Belém, Brazil – With only a day left ahead the scheduled end of the 30th Conference of Parties to the United Nations Framework Convention on Climate Change (COP30), the Center for Energy, Ecology, and Development (CEED) urged the Philippine government to join the growing coalition of nations supporting a roadmap for a global transition away from fossil fuels.
Host country Brazil’s President Lula had been supportive of a COP30 outcome that promotes a global fossil fuel phaseout roadmap – a matter which was reflected in options within the November 18 iteration of a draft Mutirão text, albeit weakly. The ‘Mutirão’ is a high-level document that seeks to summarize key agreements and mandates discussed at COP, with focus on four key themes in need of progress: financing related to Article 9.1, unilateral trade measures, transparency reports, and meeting the gap in ambition of parties’ Nationally Determined Contributions (NDC) to radically reduce greenhouse gas ambitions in line with the 1.5 °C goal of the Paris Agreement.

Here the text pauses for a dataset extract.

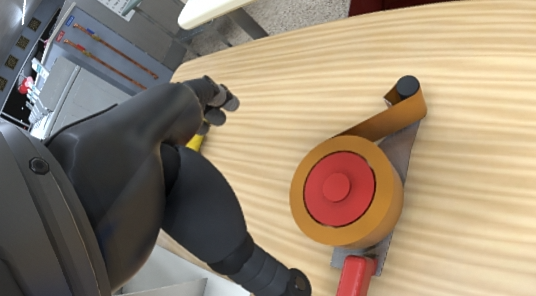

Negotiations had been in full swing on Wednesday, with new texts expected to drop by Thursday. A fire at the Blue Zone, however, necessitated the evacuation of all participants from and stalled the climate talks.
“Delegates were evacuated safely thanks to the commitment of staff, security, and first responders. Everyone’s safety was necessarily the order of the day. Unfortunately, the fire also means precious hours lost in the progress of the negotiations, with substantial work left to be done in delivering critical outcomes – including on the transition away from fossil fuels,” said Avril De Torres, Deputy Executive Director of think-tank Center for Energy, Ecology, and Development (CEED).
“It’s at a time like this that we need parties to show real leadership. With just a day left in the official schedule, the Philippines has yet to step up and join more than 80 parties backing a COP30 pact for a roadmap to transition away from fossil fuels. There’s a real opportunity now for the Philippine delegation to fight on behalf of Filipinos for a global transition path that delivers the capacity, finance, technology, and other resources we need to do away with dirty and costly coal and gas, and to benefit from renewables. To ignore this is to commit a grave disservice to our climate-vulnerable people,” she said.
The number of countries expressing support for a fossil fuel roadmap is expected to grow by Friday, November 21, with the anticipated launch by Colombia and other supporting parties of its fossil fuel phaseout declaration by 9:30 AM (GMT-3).